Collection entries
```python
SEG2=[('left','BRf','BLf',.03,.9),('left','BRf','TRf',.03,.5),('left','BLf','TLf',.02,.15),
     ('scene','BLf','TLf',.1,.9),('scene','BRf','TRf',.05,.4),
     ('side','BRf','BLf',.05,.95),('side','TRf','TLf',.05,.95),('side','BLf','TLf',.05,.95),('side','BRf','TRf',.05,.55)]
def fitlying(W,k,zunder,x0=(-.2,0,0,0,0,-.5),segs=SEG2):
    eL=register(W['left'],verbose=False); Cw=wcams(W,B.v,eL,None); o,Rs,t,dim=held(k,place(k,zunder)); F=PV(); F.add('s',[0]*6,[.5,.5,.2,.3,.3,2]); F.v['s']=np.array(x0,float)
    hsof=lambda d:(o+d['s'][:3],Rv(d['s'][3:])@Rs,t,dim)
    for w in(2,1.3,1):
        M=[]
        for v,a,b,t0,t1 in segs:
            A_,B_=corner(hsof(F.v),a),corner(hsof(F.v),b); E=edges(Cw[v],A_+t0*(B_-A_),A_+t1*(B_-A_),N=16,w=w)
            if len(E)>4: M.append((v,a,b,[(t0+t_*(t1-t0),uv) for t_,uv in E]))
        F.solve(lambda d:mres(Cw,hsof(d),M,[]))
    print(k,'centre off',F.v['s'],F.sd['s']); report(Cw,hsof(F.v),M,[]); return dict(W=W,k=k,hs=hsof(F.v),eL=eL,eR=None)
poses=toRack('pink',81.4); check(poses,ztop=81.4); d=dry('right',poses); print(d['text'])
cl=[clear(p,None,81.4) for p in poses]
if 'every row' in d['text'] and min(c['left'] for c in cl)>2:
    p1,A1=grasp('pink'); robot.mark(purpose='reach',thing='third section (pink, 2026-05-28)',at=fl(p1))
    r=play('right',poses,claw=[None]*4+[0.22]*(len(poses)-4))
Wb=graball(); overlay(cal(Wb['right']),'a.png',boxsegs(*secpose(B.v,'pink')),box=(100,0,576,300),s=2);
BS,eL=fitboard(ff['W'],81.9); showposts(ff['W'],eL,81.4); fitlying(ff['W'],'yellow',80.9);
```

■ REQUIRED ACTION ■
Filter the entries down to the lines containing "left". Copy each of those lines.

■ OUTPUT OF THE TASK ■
SEG2=[('left','BRf','BLf',.03,.9),('left','BRf','TRf',.03,.5),('left','BLf','TLf',.02,.15),
    eL=register(W['left'],verbose=False); Cw=wcams(W,B.v,eL,None); o,Rs,t,dim=held(k,place(k,zunder)); F=PV(); F.add('s',[0]*6,[.5,.5,.2,.3,.3,2]); F.v['s']=np.array(x0,float)
if 'every row' in d['text'] and min(c['left'] for c in cl)>2:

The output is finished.